7. I have looked in to the record and find that since admittedly, the petitioner had posted the respondent no. 2-workman at Meerut and were taking work from him at Meerut, and since his services stood dispensed with while he was working at Meerut, part of the cause of action arose at Meerut and, therefore, the respondent no. 1 labour court had full jurisdiction to decide the reference made to it by the State Government, which admittedly was not challenged by the petitioner at the time of the proceedings, initiated before the labour court, though it had been challenged at the time of conciliation proceedings stage that the reference was not maintainable  but it was not subsequently challenged at the higher forum.

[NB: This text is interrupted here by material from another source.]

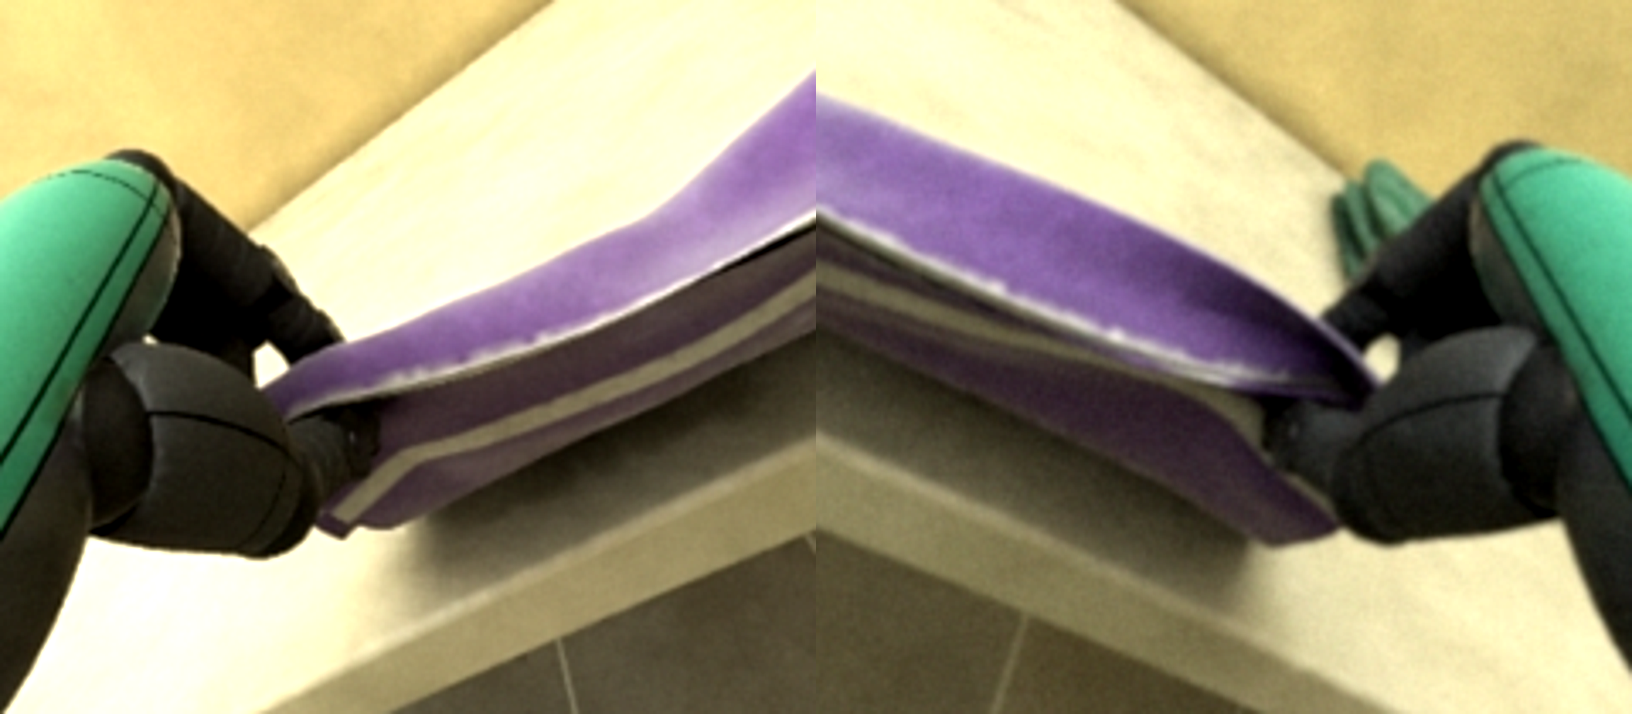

8. Looking into the facts and circumstances of the case, I am of the view that the employer- petitioner was duty bound to have sent a notice to the workman - respondent no. 2 in writing for joining his duty and in case he did not turn up thereafter his services could be dispensed with, that too in writing, which, admittedly, has not been so done in the present case, as is apparent from the record.  The petitioner has also partly failed to comply with the interim direction of this Court wherein it was provided that the operation of the award of the labour court shall remain stayed subject to the condition that the petitioner deposits a sum of Rs. 40,000/- before the Deputy Labour Commissioner, Meerut within period of one month from that date, and, it was also provided that the petitioner would offer an alternative suitable employment to the workman- respondent no. 2 within one month. The petitioner Company in compliance of the later part of the interim order issued three letters one after another to the workman offering him job at Faridabad, which admittedly, had not been accepted by the workman at that stage. However, since the workman was not ready to work at Faridabad office or any other place, the workman was not entitled to any back wages, in view of the settled law as laid down by the apex Court.

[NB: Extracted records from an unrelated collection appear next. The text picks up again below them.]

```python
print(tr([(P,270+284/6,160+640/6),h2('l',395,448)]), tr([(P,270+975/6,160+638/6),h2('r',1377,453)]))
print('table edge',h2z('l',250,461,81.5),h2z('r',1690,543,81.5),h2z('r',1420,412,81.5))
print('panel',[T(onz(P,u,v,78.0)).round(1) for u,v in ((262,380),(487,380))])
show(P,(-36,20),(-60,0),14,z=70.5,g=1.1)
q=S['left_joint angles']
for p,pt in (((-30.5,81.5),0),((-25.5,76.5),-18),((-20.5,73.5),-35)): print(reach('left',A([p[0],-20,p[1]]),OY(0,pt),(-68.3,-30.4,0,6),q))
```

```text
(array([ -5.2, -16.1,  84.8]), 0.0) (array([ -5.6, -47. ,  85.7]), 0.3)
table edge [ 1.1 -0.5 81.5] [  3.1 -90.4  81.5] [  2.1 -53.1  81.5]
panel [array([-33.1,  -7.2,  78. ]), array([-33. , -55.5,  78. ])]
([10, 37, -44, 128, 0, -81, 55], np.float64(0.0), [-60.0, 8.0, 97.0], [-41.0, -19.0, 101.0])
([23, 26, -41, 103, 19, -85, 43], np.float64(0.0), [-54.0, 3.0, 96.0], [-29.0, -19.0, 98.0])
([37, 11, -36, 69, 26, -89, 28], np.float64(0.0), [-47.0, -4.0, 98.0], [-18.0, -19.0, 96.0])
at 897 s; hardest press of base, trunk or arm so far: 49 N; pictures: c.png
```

Under the facts and circumstances of the case and observations made herein before, the writ petition is disposed off with the direction that the petitioner shall take back the respondent no. 2-workman in the employment provided the workman approaches the petitioner for joining his services through a written request made within one month, and pay him the regular wages, in accordance with law. However, the workman-respondent no.2 shall not be entitled to any back wages as awarded by the labour Court-respondent no.1 for the period he has not worked and the impugned award stands modified accordingly. There will be no order as to costs.